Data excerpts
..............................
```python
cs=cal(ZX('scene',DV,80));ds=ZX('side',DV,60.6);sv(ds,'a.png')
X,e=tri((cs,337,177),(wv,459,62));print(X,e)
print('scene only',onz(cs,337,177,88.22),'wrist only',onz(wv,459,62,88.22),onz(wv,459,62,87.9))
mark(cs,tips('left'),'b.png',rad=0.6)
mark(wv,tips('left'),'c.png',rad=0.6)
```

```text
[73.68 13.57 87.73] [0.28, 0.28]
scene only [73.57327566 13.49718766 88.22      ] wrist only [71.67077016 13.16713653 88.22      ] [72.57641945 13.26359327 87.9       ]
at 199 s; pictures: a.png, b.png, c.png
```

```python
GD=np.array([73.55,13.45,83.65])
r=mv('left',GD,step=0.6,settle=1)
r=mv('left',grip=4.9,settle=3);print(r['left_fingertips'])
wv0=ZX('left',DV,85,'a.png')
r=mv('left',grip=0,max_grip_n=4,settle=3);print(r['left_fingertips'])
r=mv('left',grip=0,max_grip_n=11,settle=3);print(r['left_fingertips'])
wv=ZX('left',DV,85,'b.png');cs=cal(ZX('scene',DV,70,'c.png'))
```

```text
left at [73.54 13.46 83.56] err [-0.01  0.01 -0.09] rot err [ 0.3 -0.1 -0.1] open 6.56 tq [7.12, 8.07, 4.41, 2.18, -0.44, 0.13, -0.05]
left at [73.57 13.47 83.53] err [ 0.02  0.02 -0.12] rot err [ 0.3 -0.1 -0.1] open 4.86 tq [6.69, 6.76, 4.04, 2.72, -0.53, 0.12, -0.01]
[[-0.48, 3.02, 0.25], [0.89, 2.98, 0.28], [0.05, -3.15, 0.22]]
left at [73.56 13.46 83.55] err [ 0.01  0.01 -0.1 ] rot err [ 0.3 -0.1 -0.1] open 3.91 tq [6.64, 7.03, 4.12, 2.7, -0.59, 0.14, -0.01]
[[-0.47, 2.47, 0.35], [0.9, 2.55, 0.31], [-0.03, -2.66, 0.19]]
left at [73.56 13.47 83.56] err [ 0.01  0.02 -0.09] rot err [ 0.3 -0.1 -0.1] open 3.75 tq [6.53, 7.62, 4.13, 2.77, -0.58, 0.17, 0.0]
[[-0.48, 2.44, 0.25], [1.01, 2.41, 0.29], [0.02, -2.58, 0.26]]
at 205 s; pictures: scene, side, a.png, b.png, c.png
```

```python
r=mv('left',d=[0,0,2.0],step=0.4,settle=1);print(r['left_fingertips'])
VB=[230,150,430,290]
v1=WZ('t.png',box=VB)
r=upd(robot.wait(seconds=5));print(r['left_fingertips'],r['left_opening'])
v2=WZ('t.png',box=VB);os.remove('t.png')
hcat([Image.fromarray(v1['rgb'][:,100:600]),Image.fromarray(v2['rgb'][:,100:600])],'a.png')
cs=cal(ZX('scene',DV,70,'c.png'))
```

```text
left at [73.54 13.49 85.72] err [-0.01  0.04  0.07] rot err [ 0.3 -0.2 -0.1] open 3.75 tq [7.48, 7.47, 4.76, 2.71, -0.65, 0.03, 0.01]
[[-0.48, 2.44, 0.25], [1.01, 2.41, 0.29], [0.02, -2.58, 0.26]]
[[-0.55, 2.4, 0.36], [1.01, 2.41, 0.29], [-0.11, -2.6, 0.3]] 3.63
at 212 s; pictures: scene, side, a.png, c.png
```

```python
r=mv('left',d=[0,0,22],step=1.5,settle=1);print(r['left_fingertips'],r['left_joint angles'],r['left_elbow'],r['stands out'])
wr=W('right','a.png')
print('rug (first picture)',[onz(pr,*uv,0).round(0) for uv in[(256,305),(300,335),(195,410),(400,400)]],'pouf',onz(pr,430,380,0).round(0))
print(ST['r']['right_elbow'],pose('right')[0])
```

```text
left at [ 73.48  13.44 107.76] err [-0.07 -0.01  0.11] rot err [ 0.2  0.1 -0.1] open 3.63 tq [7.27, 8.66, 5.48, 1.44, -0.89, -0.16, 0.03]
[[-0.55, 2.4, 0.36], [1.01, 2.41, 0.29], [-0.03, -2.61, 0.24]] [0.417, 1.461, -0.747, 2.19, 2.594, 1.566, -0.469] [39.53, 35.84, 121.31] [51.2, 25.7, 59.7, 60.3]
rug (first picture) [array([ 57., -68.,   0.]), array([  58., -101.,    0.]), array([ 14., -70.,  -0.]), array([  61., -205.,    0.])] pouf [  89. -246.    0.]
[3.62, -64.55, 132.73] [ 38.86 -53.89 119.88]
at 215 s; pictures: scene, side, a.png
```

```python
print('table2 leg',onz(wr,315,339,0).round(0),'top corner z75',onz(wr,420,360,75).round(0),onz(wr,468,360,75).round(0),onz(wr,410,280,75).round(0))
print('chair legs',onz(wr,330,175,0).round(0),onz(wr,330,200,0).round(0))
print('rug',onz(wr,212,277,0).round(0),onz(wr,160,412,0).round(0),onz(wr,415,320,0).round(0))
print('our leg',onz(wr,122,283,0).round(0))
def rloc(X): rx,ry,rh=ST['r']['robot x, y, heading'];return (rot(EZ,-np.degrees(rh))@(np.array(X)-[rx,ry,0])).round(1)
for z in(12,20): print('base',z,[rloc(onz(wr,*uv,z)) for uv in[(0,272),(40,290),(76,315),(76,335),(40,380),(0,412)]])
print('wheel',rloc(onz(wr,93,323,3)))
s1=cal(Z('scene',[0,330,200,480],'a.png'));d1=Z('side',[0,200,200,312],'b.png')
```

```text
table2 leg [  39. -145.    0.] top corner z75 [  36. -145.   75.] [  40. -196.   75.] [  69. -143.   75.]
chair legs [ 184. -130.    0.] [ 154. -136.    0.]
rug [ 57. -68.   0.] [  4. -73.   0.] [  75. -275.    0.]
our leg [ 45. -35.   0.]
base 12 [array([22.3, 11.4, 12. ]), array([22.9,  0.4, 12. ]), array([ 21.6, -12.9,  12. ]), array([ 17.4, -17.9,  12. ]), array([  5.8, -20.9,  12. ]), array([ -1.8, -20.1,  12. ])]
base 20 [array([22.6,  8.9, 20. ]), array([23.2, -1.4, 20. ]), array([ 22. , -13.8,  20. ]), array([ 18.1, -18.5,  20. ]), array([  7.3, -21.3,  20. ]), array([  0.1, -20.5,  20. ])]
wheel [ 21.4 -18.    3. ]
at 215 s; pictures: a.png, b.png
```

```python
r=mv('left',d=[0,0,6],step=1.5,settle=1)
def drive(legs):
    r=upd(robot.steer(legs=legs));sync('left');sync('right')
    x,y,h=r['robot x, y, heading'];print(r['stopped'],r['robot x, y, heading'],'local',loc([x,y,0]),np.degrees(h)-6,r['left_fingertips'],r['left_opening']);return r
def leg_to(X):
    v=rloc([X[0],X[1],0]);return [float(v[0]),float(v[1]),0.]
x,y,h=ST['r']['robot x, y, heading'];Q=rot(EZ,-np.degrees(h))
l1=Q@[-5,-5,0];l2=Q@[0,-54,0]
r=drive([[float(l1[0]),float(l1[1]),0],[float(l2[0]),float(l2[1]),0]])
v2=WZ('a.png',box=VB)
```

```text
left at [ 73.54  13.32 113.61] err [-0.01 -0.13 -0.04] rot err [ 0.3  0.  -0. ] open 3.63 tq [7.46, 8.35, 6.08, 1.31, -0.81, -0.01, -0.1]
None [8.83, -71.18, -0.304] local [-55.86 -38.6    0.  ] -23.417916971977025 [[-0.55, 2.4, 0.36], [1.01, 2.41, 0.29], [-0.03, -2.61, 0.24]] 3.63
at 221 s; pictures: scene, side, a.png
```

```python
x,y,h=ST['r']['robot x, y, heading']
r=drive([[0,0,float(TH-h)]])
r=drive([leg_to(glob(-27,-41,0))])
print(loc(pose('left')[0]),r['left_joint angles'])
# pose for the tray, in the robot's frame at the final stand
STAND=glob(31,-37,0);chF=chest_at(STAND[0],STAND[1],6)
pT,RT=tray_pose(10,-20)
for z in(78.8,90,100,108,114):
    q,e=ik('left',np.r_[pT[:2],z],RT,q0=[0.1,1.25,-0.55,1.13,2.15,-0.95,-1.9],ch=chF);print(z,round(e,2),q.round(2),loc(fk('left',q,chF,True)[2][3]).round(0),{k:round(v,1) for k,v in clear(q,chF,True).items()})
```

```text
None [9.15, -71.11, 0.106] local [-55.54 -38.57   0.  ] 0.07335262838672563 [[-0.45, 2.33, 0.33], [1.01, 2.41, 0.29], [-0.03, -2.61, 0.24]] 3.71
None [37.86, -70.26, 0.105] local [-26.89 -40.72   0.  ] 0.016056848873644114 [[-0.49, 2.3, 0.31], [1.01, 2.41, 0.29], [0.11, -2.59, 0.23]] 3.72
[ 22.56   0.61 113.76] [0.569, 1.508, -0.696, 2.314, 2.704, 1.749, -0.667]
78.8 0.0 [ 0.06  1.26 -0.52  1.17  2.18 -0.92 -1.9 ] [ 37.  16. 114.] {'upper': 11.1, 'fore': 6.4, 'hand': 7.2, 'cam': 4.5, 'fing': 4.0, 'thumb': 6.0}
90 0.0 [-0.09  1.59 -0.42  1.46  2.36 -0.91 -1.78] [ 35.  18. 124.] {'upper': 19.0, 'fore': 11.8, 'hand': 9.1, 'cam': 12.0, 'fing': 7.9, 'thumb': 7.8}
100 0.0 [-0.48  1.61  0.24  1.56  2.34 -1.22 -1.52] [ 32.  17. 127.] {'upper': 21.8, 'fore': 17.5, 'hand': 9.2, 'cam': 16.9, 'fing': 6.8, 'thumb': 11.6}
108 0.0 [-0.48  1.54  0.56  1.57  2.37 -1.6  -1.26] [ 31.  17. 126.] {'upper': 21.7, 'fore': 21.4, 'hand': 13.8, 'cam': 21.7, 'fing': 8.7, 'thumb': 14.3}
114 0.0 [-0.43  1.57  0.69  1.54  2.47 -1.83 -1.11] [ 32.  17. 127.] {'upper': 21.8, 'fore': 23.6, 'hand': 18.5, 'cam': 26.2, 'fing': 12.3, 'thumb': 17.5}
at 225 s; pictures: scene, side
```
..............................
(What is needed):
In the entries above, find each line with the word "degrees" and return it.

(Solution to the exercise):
def rloc(X): rx,ry,rh=ST['r']['robot x, y, heading'];return (rot(EZ,-np.degrees(rh))@(np.array(X)-[rx,ry,0])).round(1)
    x,y,h=r['robot x, y, heading'];print(r['stopped'],r['robot x, y, heading'],'local',loc([x,y,0]),np.degrees(h)-6,r['left_fingertips'],r['left_opening']);return r
x,y,h=ST['r']['robot x, y, heading'];Q=rot(EZ,-np.degrees(h))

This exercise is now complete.